Greater access to resources and adult education combined with a need among certain strata of Indonesian society for deeper spirituality has fed this revival, according to Dr Howell.

The problem of language arose when Dr Syed Farid Alatas, Associate Professor in the Department of Sociology at the SingaporeNationalUniversity, pointed out that the term Sufism does not exist in Islam, a factor that probably contributes to misconceptions about Sufism, in particular that it represents a school of thought and a brand of Islam. For example, by referring to Sufi prayers a distinction is made between Sufi prayers and, presumably, Islamic prayers, a distinction which does not exist within the Islamic frame of reference, according to Dr Alatas.

Dr Alatas made the point that academics often use tools and concepts from the West to analyze Islam and that often these tools and concepts fall short of accurately conveying the same frame of reference as perceived by Islamic scholars using alternative, less Westernized means of analysis.

Bridging the faultlines

In an open discussion summing up the theme of faultlines and movements, the speakers looked at the tensions between the West and Islam. Dr Daniel Bell, Associate Professor in CityU's Department of Public and Social Administration, suggested that the liberal West should look within itself and reflect on problematic issues such as high rates of divorce, high levels of crime and US foreign policy in the Middle East, and then look to Islam to see what can be learned.


Dr Bell pointed out that Islam in Southeast Asia and China is far more pluralistic and cosmopolitan than the Islam of the Middle East, and he proposed that the West could learn a great deal from the more pluralistic forms of Islam about hospitality towards strangers, family and harmonious co-existence as a minority within a host state.

Dr Wee followed this line of enquiry with comments about diversity within a religion, pointing out that a distinction has to be made between Islam the religion and Islam and politics, suggesting, "we must not look at Islam as an object of study but we should use Islam as a tool of analysis."
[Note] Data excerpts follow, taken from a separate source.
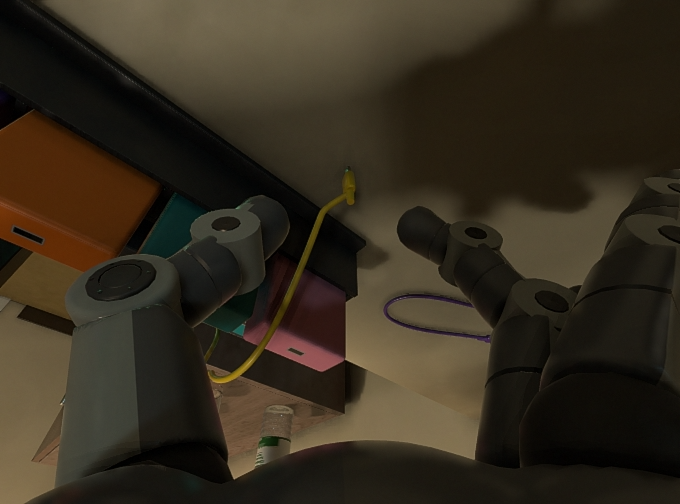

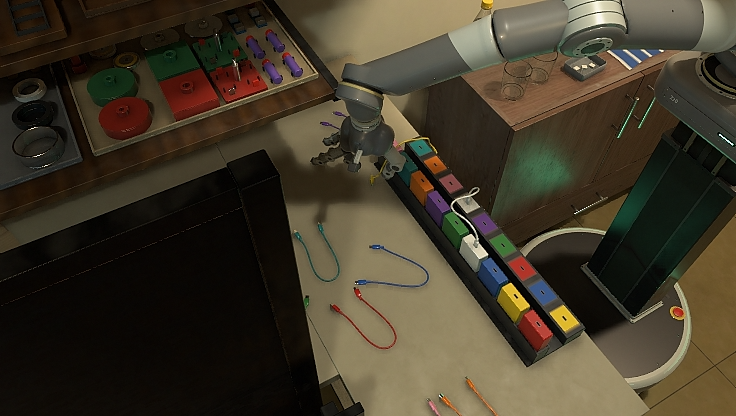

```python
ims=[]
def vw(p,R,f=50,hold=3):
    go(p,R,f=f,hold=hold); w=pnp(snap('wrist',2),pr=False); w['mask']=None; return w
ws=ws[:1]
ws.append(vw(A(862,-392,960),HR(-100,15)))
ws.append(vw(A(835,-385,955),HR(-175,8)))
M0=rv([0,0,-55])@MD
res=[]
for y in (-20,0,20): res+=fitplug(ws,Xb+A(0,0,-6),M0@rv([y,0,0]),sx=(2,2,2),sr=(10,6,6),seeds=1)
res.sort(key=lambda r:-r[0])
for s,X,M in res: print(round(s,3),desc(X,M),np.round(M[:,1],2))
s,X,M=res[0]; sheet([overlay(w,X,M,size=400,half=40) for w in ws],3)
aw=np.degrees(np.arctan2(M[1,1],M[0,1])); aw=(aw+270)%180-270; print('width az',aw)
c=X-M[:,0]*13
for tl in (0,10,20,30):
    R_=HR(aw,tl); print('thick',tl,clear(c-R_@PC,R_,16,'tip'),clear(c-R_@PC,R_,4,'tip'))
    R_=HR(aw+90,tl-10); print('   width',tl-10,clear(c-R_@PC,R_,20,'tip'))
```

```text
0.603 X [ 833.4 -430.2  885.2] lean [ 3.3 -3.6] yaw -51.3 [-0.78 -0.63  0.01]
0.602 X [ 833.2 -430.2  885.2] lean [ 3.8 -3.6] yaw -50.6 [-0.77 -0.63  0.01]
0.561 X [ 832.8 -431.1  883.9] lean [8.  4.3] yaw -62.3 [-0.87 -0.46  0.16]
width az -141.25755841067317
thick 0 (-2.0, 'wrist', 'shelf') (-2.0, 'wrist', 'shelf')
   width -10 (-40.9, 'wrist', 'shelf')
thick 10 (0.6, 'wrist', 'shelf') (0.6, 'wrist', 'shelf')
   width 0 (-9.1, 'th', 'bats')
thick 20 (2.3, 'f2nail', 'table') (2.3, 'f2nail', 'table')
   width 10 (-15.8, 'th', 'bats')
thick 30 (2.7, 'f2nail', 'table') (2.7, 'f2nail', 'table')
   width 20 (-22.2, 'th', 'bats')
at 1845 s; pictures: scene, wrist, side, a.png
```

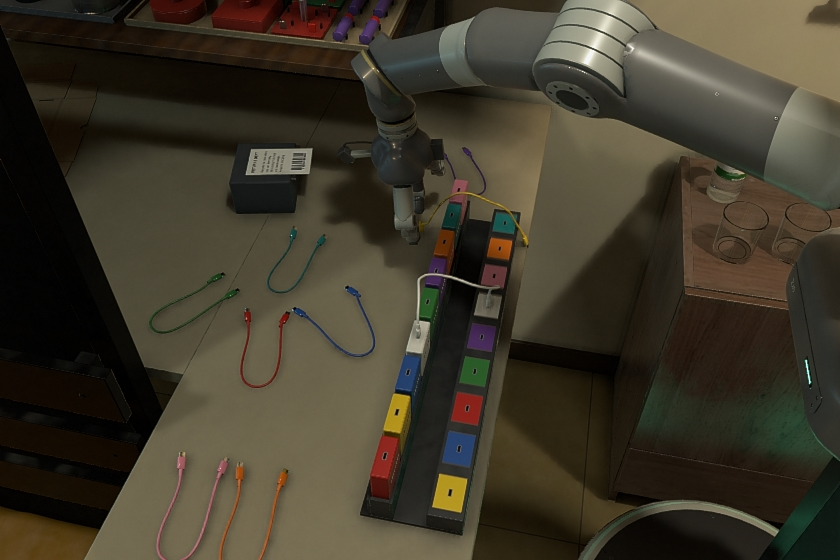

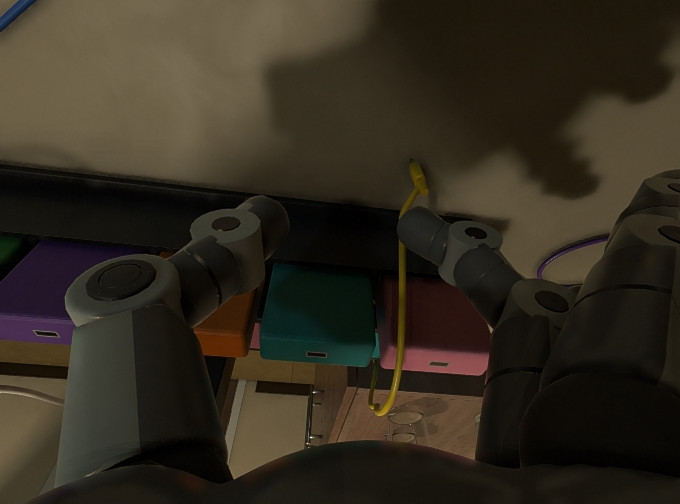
The session concluded with Dr Alatas's comments on the need to stop demanding that Islam should change and that the key to overcoming disagreements is to ask that Islam become less exclusive. "Islam has not changed in the last hundreds of years. We still use the same prayers that were used a thousand years ago, in the same language."

He suggested that the West and Islam have to accept each other in spite of disagreements and to respect these differences, not try to change each other. "We cannot agree on theology, but we have similar problems and we need to be tolerant towards one another," he said.